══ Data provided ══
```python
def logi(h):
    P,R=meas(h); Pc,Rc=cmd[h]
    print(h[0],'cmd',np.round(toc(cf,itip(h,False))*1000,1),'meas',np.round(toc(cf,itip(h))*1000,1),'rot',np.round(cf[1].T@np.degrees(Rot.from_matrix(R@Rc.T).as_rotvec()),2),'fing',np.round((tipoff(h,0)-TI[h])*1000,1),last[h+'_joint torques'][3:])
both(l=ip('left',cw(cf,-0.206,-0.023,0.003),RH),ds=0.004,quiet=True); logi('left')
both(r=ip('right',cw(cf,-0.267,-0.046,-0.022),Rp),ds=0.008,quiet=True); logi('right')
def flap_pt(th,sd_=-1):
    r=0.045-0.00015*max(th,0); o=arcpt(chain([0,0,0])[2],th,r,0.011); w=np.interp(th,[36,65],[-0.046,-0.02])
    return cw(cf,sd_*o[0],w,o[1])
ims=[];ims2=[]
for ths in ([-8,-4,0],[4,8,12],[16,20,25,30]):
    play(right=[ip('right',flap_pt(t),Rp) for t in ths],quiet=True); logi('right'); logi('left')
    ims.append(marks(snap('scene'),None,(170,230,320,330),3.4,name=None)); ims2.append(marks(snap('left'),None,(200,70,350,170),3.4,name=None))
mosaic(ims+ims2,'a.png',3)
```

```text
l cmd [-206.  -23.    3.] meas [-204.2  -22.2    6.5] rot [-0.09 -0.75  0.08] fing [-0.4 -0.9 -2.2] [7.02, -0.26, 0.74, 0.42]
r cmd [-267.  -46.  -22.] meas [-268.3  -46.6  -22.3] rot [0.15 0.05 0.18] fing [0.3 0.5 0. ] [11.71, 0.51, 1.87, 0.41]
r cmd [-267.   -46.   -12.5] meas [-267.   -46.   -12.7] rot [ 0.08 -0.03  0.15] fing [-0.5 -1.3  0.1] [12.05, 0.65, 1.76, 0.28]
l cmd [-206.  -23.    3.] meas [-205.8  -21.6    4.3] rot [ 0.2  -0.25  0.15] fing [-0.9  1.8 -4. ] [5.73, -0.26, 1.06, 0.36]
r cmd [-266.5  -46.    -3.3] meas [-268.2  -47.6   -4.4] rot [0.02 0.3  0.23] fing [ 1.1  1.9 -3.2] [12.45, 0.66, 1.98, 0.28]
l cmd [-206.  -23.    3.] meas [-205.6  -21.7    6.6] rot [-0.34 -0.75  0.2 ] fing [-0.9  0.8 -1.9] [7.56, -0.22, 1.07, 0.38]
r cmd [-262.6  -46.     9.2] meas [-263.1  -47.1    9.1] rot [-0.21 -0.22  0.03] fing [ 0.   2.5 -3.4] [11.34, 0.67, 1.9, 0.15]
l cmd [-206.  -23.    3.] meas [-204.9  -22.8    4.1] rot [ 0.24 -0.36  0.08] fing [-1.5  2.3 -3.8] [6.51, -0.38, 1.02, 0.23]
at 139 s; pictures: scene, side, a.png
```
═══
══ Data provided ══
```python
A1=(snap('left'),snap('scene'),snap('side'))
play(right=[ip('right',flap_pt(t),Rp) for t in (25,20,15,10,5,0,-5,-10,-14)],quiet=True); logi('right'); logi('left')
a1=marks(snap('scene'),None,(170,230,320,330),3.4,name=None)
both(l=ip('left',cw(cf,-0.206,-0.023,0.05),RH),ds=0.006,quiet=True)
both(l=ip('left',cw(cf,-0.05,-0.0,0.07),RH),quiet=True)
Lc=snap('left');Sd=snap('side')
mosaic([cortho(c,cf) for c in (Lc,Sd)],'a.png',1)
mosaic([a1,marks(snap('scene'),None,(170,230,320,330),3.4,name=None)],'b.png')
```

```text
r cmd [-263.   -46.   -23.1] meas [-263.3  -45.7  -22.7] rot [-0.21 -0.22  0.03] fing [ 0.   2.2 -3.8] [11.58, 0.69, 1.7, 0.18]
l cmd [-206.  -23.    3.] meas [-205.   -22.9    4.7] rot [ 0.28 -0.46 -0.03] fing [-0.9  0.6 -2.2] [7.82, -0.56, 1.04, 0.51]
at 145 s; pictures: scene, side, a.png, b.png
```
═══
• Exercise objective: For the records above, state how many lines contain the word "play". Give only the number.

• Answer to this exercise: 2